Gustav Klimt, Minerva ou Palas Atena (1898).
Imagem daqui.
«CARÁCTER POSITIVO DA ARTE
A arte é a coisa santa da humanidade. Entre o sentimento religioso, apaixonado mas confuso e ilusório, e a Ciência, luminosa e segura mas fria, há uma região serena e clara aonde a transparência do ar consente aos olhos do espírito perceber na correcção inteira de suas linhas, a forma puríssima da Verdade, sem que por isso o coração bata com menos força, sem que por isso deixe de crer, de amar e de ser vivo. É esse o domínio eterno da Arte. (...) A viva claridade do pensamento e o ardor irresistível da paixão, a Ciência e a Religião, esses dois elementos rivais, quase contraditórios do movimento humano, encontram-se naquela alta e serena região, tocam-se, reconhecem-se... e abraçam-se como irmãos reconciliados.
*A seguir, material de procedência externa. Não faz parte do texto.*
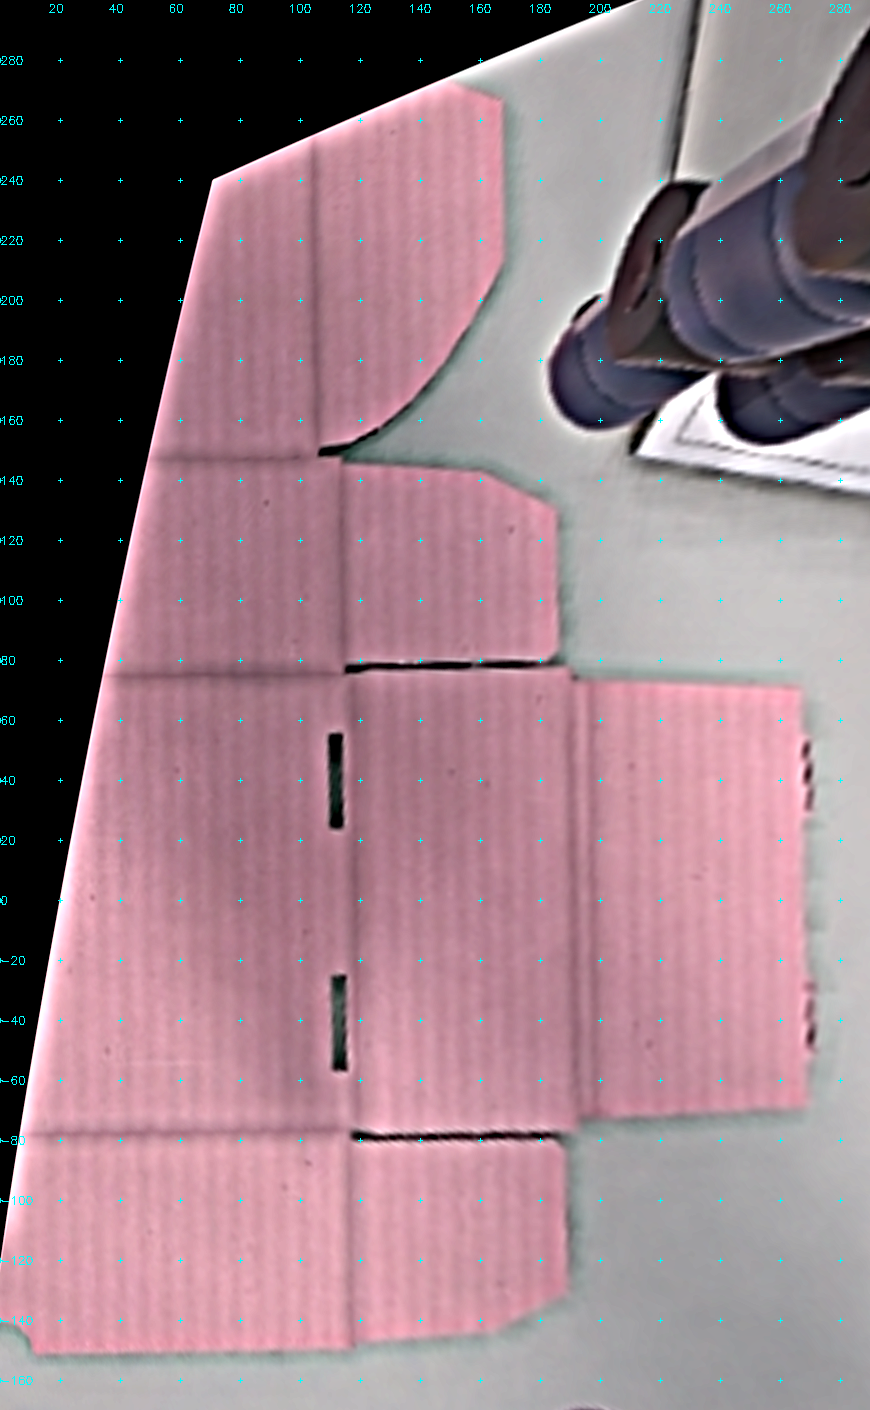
Deste abraço ideal, santo e desinteressado, desta abençoada reconciliação da inteligência e do coração, nasce a coisa entre todas formosa e alta, a divindade mais cara à alma dos homens, a Beleza, e a sua forma visível, a Arte.
É o corpo ondeante e voluptuoso da Quimera sustentando a fronte grave e reflectida da Palas Ateniense. É o sonho e a realidade, unidos, harmonizados enfim pela mão omnipotente dalgum Deus desconhecido, num mundo novo de surpresas e maravilhas. O último termo do pensamento, o último termo da paixão acham-se ser o mesmo, comum para ambos, diferente dum e do outro, mas deixando perceber, através da transparência da sua síntese harmoniosa, a cor de cada uma das almas de que se compõe. Nem podia ser doutro modo. A desarmonia pode existir nos factos do mundo, nas formas aparentes; jamais nas leis eternas. E os actos do espírito se parecem contradizer-se, se flutuam encontrados, no fundo o movimento é o mesmo e a contradição visível esconde uma concordância íntima profundíssima, porque o espírito é uno e simples. A intuição e a ideia são apenas duas ondas produzidas pelo mesmo impulso; duas vozes da mesma boca, duas expressões do mesmo olhar. O que deseja o coração, o que quer a inteligência é uma coisa só: luz e amor: a verdade que se vê e a verdade que se sente. (...)»
Antero de Quental, "Arte e Verdade - Carácter Positivo da Arte", in Prosas da Época de Coimbra, edição crítica organizada por António Salgado Júnior, Lisboa, Livraria Sá da Costa Editora, 1973, pp. 232-233.